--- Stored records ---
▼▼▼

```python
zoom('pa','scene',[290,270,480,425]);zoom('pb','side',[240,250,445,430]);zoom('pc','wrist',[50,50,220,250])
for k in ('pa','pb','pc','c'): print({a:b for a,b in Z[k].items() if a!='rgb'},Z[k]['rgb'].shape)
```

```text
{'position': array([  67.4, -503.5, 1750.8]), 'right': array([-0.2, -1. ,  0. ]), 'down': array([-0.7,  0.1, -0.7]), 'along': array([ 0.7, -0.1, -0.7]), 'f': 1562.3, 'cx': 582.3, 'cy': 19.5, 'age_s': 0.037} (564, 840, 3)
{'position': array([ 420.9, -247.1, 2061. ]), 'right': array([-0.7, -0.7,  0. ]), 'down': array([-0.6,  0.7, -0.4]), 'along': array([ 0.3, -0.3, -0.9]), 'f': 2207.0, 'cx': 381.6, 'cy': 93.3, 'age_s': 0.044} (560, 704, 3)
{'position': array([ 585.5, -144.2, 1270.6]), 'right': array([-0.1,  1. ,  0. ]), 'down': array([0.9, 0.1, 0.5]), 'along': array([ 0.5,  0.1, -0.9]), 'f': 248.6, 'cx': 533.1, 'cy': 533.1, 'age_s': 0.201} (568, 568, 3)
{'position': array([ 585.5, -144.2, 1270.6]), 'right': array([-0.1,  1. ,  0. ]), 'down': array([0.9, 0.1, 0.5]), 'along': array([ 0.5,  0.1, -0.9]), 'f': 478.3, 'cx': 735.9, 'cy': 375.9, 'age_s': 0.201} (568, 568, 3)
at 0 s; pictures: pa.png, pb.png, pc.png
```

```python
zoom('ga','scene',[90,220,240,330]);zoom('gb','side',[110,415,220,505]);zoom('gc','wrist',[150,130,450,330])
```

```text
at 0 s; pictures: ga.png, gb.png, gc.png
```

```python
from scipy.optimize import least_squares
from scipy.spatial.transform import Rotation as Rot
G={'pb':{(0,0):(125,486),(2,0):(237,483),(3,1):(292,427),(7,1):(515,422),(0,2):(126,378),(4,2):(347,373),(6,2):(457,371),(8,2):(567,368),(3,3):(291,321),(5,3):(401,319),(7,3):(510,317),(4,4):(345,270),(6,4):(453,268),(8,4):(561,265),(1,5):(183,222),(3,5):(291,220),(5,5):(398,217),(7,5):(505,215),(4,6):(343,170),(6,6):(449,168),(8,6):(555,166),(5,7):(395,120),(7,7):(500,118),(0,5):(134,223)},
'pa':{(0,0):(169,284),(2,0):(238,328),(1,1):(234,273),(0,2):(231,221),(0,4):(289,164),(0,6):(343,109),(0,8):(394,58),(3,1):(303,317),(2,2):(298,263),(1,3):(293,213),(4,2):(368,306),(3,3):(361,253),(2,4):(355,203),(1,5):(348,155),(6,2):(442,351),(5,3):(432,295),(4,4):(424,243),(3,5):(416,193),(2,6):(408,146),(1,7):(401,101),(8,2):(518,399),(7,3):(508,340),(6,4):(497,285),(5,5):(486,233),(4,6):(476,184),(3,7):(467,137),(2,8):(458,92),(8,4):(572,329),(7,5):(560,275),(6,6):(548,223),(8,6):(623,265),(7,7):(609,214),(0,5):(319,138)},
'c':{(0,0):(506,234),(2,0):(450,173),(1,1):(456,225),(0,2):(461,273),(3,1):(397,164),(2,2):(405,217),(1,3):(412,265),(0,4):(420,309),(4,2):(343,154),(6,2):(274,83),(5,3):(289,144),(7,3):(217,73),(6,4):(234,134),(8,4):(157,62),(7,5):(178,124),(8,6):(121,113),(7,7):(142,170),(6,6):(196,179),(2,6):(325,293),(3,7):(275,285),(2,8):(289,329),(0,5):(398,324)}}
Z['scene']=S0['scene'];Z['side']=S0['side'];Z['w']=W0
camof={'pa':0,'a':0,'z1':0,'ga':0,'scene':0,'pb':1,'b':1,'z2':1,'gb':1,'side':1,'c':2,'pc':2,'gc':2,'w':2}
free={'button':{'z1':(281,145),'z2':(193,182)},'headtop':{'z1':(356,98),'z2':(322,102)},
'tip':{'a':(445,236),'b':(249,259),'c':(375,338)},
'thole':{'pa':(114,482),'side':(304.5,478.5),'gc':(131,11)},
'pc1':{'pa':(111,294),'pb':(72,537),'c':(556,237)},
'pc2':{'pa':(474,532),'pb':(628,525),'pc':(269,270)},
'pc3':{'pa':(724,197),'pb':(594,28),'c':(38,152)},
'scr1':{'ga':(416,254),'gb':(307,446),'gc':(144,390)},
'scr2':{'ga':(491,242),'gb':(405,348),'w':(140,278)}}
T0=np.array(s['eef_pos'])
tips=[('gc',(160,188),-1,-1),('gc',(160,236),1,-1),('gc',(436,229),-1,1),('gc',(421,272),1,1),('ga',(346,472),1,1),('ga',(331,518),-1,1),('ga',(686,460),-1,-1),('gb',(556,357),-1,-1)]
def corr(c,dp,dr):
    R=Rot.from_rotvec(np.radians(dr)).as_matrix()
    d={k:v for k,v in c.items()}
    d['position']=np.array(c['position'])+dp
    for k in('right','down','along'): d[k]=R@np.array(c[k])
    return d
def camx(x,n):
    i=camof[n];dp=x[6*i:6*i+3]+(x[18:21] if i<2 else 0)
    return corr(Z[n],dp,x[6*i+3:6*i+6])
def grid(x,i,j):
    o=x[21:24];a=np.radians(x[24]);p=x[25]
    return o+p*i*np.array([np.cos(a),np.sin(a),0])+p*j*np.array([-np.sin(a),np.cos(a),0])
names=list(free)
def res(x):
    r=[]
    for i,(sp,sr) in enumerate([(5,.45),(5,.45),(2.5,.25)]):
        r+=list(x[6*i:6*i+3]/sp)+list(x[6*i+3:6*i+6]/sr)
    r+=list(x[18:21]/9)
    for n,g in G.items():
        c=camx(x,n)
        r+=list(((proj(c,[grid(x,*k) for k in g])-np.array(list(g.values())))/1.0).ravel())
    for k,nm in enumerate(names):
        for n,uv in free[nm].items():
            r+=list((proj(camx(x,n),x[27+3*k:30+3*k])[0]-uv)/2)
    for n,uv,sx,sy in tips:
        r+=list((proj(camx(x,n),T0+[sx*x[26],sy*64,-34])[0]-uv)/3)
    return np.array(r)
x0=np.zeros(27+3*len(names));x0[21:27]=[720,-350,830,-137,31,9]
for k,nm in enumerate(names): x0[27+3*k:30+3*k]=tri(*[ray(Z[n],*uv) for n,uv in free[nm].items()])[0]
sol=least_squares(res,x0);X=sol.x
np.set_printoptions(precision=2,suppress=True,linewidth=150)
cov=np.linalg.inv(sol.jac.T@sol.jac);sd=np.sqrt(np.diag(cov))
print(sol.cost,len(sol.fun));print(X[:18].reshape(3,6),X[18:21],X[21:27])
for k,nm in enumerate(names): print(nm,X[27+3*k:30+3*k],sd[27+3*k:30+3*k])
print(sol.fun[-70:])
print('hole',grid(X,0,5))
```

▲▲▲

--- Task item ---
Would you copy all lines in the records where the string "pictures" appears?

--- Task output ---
at 0 s; pictures: pa.png, pb.png, pc.png
at 0 s; pictures: ga.png, gb.png, gc.png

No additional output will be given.